= Yao Zhen =

Chinese biologist and oncologist

Yao Zhen (姚錱; a.k.a. T. Yao; 18 October 1915 - 4 November 2005) was a Chinese biologist and oncologist. He served the first president of Asian-Pacific Organization for Cell Biology.

==Life==
Yao was born in Changshu, Jiangsu Province, on 18 October 1915. Yao graduated from the Department of Biology of Zhejiang University in 1937. After graduation, he became a teaching assistant at the department. Yao received a scholarship from British Council and went to study in UK in 1946. Yao obtained PhD from the University of Edinburgh in 1949.

Yao jointed the former Shanghai Institute of Experimental Biology, Chinese Academy of Sciences (CAS) in August 1950. He was the vice-director of the former CAS Shanghai Institute of Cell Biology.

Yao was elected an academician of the Chinese Academy of Sciences in 1980. In August 1988, Yao was elected the 1st president of Asian-Pacific Organization for Cell Biology.

Yao was the main founder and the first editor-in-chief of the scientific journal Cell Research.

Yao also served as the chief director of Chinese Society for Cell Biology. Yao was a senior research professor at Shanghai Institute of Biochemistry and Cell Biology (SIBCB), Chinese Academy of Sciences, which is one of the most prestigious institutes for biological research in China.

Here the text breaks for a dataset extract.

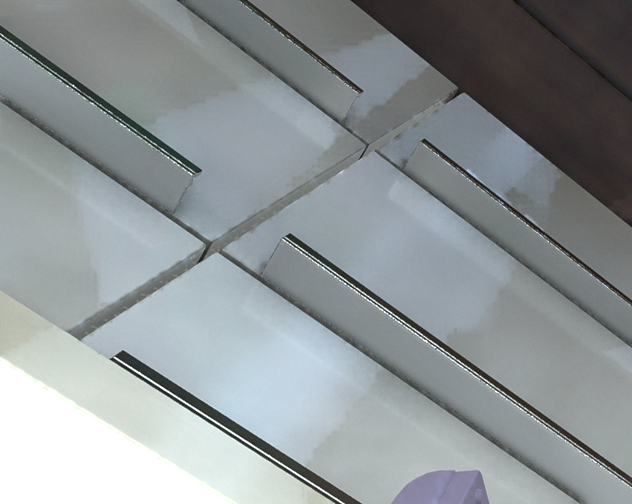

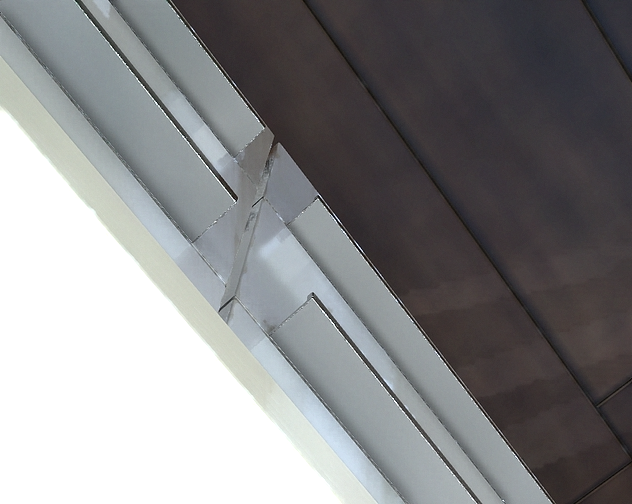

When Yao was in Britain, his research mainly focused on the developmental embryology of drosophila. Yao made significant contributions to the researches of cell differentiation and development, and experimental cancer biology in China, thus is regarded as a pioneer in these domains in China.

Yao died in Shanghai on 4 November 2005.

==Names==
Yao Zhen's name is often incorrectly written as Yao Xin, because the Chinese character Zhen (錱) is often mistaken as the more common character Xin (鑫). His name is also romanized as T. Yao.